Since the 15th century Portuguese endeavours in despised islands to the advent of the Industrial Revolution in England in 18th century, Africa has, had been a colony, denied the dignity of being human, denied freedom and free will, justice and development. And thus to understand the predicament of an African negotiator, or the African negotiators, one has to first recall that until mid-1950s Africa was not part of the global affairs – the global affairs and politics of the multilateralism. Until 1950s, African states were colonies, not equal member states in the global scene. A non-white, and in particular the African was deemed sub-human, a useless harmful stock of a Negro race whose temperament and capacity were peculiarly suited to hard labour, not least because they were significantly less susceptible to physical pain than white man. And further, it was common perspective among the elites that slavery was, is, and will be needed for the regeneration of contemporary European cultures. And, of course, all of this was justified and justifiable for the incomplete humanity of the state. Thus, if colonies demise, they become freedom, then the metropolis gives herself the right to be the new robbers, the ravagers. As long as they cannot rule, cannot be rulers and owners, they are men of knowledge after all.

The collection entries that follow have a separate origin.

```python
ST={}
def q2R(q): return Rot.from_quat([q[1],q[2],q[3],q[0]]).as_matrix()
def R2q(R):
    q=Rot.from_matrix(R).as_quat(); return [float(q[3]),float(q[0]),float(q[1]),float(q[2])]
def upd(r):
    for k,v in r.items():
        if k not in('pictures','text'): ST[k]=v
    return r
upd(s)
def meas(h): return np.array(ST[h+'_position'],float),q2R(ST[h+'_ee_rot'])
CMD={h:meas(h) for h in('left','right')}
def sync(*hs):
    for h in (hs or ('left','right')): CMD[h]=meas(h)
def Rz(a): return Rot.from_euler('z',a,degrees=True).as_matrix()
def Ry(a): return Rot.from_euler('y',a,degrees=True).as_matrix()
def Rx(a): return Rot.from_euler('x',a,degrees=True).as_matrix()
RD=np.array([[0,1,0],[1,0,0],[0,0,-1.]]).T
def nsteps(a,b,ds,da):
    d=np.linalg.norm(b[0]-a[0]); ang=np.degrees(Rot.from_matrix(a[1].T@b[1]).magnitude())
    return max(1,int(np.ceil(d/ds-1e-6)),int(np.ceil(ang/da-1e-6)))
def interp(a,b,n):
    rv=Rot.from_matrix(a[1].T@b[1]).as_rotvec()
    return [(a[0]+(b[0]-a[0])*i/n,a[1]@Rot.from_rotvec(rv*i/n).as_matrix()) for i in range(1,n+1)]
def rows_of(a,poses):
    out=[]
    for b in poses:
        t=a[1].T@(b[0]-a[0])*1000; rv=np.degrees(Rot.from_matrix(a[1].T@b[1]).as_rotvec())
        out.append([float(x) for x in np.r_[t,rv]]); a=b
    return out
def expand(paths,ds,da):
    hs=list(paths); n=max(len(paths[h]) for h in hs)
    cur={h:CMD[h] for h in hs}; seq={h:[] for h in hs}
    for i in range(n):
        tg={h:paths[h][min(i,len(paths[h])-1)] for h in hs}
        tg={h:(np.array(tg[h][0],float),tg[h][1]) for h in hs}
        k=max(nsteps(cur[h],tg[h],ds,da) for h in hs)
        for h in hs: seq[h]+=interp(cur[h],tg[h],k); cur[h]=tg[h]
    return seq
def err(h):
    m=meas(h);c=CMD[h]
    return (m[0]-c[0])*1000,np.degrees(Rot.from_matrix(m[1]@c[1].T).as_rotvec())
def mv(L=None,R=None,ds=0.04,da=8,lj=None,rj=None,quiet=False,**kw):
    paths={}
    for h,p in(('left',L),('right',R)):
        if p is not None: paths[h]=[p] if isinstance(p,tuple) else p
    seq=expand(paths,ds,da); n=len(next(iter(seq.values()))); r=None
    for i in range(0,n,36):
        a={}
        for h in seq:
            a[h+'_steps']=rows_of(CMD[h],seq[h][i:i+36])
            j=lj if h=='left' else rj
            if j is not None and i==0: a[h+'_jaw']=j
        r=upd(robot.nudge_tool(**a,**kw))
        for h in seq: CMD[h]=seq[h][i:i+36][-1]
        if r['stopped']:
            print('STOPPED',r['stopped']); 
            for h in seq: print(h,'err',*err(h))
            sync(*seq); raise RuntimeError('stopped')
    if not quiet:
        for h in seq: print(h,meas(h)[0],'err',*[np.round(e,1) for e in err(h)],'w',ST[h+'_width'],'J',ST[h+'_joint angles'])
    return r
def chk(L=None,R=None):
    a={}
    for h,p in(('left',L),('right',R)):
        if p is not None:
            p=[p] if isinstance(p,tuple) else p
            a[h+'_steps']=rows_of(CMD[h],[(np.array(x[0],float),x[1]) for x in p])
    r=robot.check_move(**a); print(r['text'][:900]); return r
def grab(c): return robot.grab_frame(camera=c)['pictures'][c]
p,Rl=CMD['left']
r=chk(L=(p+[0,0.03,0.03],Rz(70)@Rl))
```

In a recent article by Sir Robert Tony Watson, a distinguished and respectable scientist and a former director of the United Nations, inter-IPCC, three degrees, he said the following, “Three degree warming is the realistic minimum. Four degrees, Europe in permanent drought. Vast areas of China, India and Bangladesh claimed by desert.” And he goes on, “The prospect of a five degree warming has prompted some of the world leading climate scientists to warn of the end of the human civilization.” This elegantly-phrased paragraph embodies profound truth about the challenge and calamity of the climate change in what it states and what it curiously omits. A curious omission in that important passage which forces us to ask, “What does science say about the climate change in Africa?, what is the state of affairs on climate in Africa? And what bearing did it have on its position on Copenhagen and Paris Agreement?
The conclusion of the fourth assessment report by IPCC is that in all four regions, in all seasons, the median temperature increase lies between three degrees and four degrees Celsius – roughly one point five times the global mean. But as African we knew that is the real situation, the actual reality we live. Africa is already suffering from climate change – even with the admission of IPCC itself, which is a highly respectable report. “Africa’s major economic sectors are vulnerable to current climate sensitivities with huge economic impact and this vulnerability is exacerbated by existing developmental challenges such as enduring poverty, complex government, institutional dimensions, limited access to capital including markets, infrastructure and technology, ecosystem degradation and complex disasters and conflict”. And this brings us to some very important considerations. I want to highlight here. What limit on warming does this require globally? And the answer is simple. Keeping temperature increase in Africa to below 1.5 degrees Celsius requires a global goal of less than 1 degrees Celsius. Keeping it below 2 degrees Celsius requires a global goal of less than 1.3 degrees Celsius. And we are asked to sign for 2 degrees. Further, what emission reduction that is required for 2050. The answer again, “Limiting temperature increase requires limiting GHG concentrations and emissions. Limiting concentrations to 350 ppm CO2 yields. 350 ppm yields 14% chance of exceeding 2 degrees Celsius globally, and a considerable chance of exceeding 1.5 degrees Celsius.” Even temperatures and risks of these levels are arguably unacceptable to Africa. To limit concentrations to 350 ppm CO2 emissions must be limited to 750 Gigaton CO2, and that is between 2000 and 2050. And of this amount 330 Gigatons has been used between 2000 and 2008, leaving the world with 420 Gigatons.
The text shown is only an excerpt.